Роберт Чемберс по-прежнему сомневался, что дневник является продуктом безумия. Этот дневник, сказал он Комбу, читается, как «история событий, равно как и журнал мыслей, и я должен счесть его самым странным из всех известных мне произведений — чтобы женщина на протяжении месяцев или лет намеренно доверяла бумаге подробности преступной интриги, под которой нет никакого основания, но лишь ее фантазия, и навлекала возможный позор на другого, невинного человека». После того как Комб показал ему письма Изабеллы, Чемберс принял ее отрицание адюльтера, но тон его остался недоверчивым. «Если бы вы только видели ее дневник, — писал он Комбу, — как смешно было бы вам слышать, что его называют плодом воображения — грезами… Я не верю в вину Лейна, но леди эта в душе являлась прелюбодейкой и желала этого в действительности, было бы безумием сомневаться в этом после того, что я видел».

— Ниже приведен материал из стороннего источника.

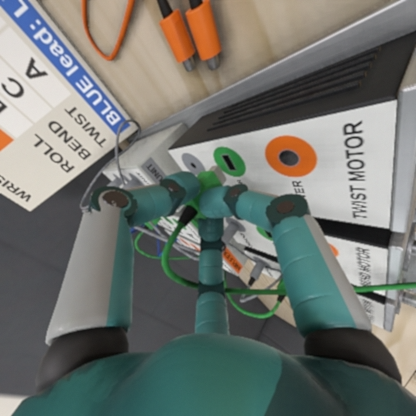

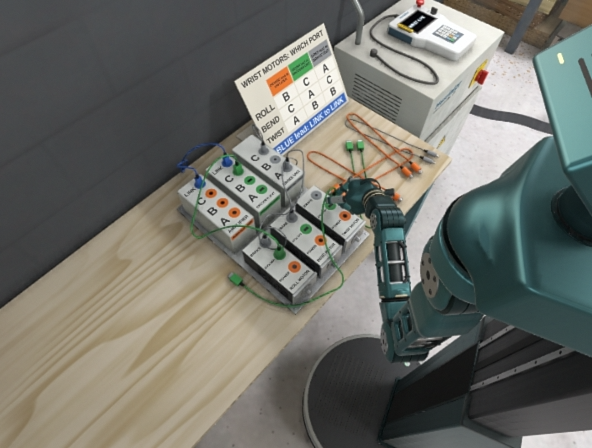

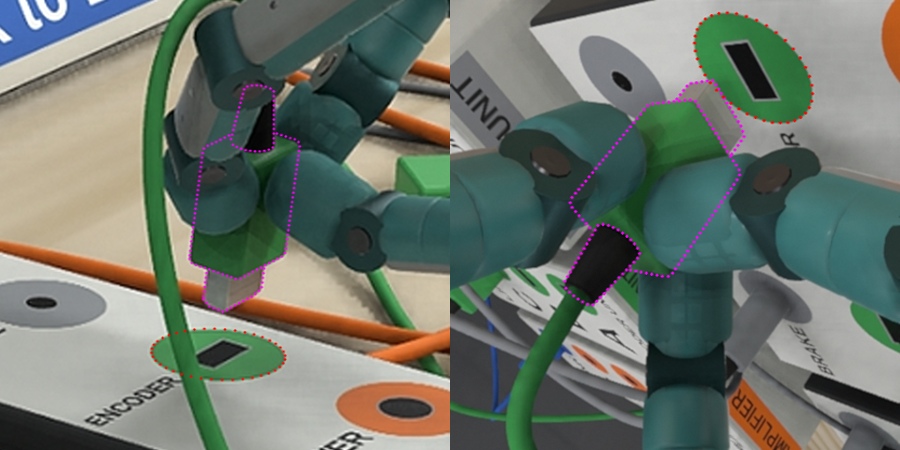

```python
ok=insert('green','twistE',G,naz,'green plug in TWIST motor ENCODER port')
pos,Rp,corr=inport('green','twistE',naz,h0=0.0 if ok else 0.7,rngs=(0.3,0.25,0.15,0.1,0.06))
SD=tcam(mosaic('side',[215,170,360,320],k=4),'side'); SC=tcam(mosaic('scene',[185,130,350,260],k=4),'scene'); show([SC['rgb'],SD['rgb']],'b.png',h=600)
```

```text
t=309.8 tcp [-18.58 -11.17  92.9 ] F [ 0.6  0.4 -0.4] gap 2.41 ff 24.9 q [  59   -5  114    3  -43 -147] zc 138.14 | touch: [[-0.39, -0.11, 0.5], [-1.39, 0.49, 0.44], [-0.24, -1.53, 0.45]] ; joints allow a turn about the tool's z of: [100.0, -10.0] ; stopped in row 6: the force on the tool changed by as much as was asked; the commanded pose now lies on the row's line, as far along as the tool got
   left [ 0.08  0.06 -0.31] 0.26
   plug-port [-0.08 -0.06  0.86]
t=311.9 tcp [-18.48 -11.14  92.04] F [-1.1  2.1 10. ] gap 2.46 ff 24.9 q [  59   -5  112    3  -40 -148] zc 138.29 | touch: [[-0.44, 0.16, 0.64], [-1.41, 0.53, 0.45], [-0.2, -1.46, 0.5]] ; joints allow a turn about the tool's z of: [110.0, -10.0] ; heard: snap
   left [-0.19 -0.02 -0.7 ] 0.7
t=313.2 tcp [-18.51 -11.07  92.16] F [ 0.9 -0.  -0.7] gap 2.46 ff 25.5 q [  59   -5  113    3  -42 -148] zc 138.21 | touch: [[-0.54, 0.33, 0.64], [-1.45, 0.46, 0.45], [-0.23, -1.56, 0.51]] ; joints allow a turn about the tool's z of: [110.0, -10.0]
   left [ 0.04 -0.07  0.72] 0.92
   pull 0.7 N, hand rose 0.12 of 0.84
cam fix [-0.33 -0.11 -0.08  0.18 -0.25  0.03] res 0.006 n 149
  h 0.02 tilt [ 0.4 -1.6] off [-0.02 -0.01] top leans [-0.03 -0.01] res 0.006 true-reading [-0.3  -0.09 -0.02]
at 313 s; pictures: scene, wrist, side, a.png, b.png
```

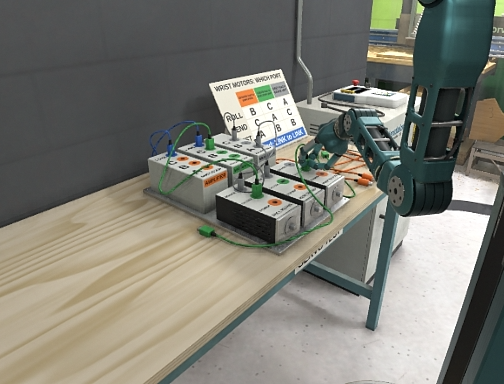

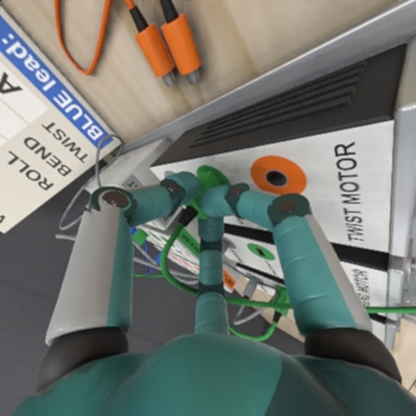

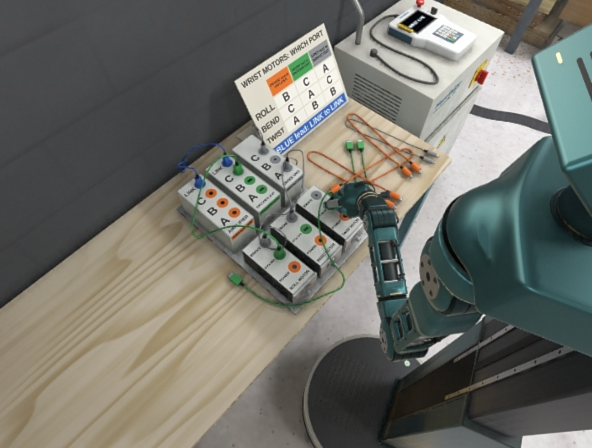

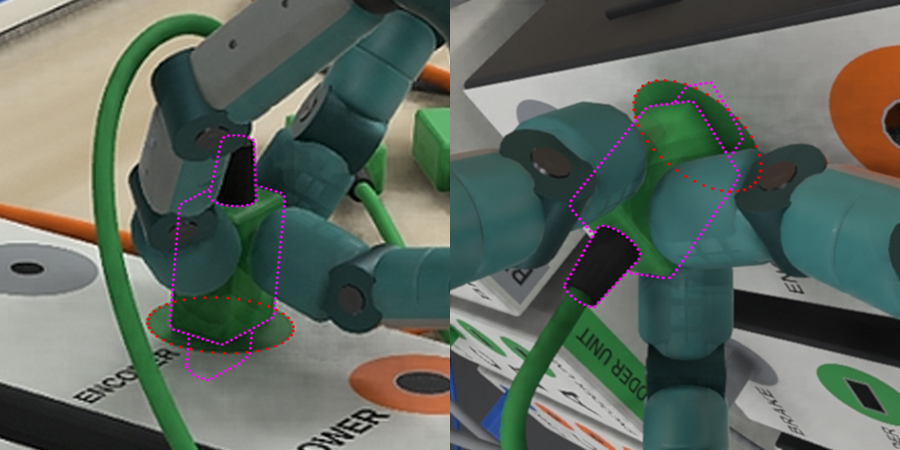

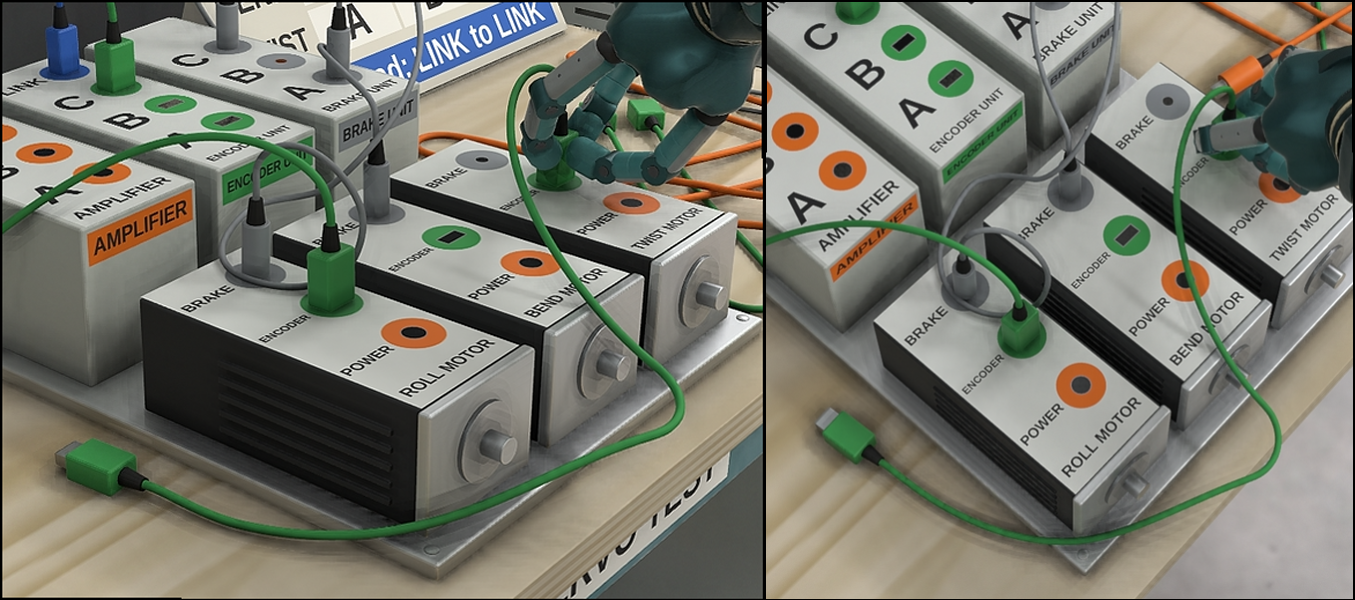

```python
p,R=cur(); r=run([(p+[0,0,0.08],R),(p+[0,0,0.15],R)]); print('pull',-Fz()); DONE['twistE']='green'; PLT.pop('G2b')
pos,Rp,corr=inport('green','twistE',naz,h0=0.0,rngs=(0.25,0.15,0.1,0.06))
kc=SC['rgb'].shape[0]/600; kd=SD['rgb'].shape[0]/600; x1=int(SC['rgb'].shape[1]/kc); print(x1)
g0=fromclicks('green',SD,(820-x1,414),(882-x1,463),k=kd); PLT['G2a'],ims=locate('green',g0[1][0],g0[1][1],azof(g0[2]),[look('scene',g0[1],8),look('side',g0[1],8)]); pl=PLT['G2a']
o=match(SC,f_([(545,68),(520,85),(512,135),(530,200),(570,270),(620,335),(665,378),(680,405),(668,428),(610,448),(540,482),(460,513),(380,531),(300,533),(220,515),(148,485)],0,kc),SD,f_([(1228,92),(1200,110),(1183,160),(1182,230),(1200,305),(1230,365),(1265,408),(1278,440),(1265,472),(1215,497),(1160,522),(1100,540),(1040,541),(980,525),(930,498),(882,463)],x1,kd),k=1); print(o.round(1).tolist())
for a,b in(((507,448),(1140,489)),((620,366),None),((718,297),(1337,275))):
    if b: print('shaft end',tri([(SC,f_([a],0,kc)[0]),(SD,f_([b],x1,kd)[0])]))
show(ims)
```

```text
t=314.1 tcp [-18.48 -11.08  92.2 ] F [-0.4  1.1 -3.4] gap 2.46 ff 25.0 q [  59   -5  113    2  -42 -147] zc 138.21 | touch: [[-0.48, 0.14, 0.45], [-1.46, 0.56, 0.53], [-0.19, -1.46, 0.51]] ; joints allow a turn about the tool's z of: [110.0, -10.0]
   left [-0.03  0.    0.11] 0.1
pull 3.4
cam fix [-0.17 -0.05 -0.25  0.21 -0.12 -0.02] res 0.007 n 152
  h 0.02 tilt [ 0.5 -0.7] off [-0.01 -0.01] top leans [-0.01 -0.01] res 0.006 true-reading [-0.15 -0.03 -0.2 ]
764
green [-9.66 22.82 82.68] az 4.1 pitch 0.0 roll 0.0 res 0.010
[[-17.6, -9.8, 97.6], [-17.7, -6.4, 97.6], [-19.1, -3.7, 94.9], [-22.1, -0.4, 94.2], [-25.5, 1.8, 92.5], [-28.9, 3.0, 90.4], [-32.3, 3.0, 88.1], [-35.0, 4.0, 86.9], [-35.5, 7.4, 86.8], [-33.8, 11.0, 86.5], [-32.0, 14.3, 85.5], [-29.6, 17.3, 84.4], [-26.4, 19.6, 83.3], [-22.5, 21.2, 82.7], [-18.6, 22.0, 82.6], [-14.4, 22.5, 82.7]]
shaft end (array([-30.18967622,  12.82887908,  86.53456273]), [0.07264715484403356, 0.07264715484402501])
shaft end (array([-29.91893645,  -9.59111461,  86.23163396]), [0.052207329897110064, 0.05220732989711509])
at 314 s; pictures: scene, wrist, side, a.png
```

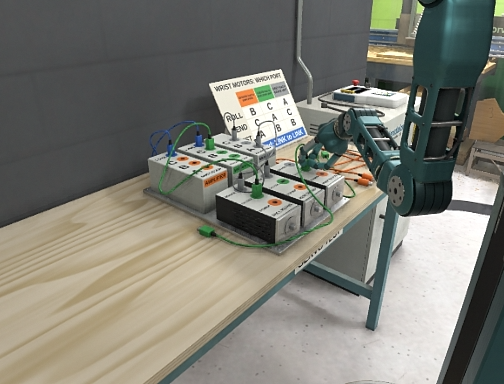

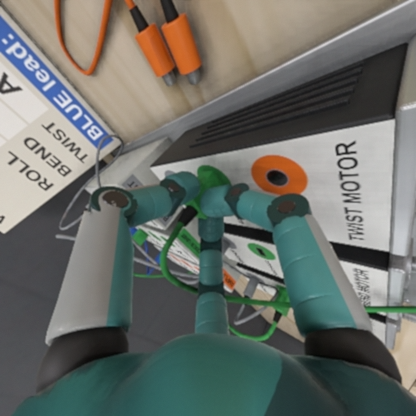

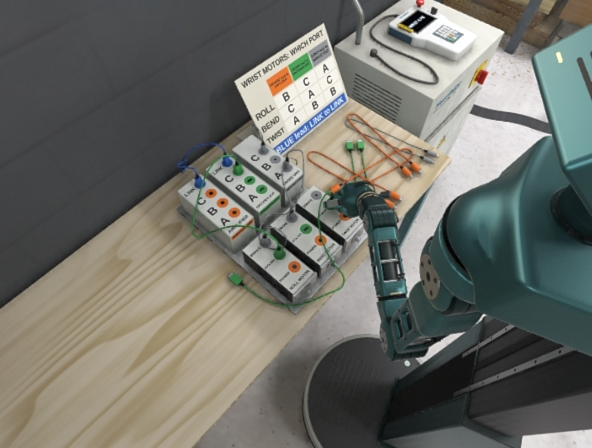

Эдвард все еще надеялся остановить иск Генри. Даже 16 марта он сказал Комбу, что не знает, «мир ли на повестке дня или борьба не на жизнь, а на смерть»: «Все — море неуверенности». Но 25 марта он осознал, что суд неизбежен. Роберт Чемберс только что ездил в Лондон, чтобы отговорить Генри от его поступка, сообщал Комбу Эдвард, и нашел его «совершенно невосприимчивым и полным решимости»: он «явно не желает дать себя убедить. У него была плохая жена, и он хочет избавиться от нее любой ценой». Чем больше друзья Эдварда в Эдинбурге пытались преуменьшить доказательность дневника, тем сильнее Генри жаждал публичного взыскания. В зале суда четырьмя годами ранее он выразил удовольствие от одержания победы над своим младшим братом. Теперь искал такой же безоговорочной победы над женой и над образованным джентльменом, которого она так ценила. Ненависть Генри к Изабелле, писал Эдвард, казалось, «настолько поглотила его, словно лишила разума в отношении всех связанных с ней тем и превратила в полного фанатика».
Глава одиннадцатая
Огромная канава яда
В среду 16 июня жара в Лондоне достигла своего пика. Температура поднялась до ста градусов по Фаренгейту[112]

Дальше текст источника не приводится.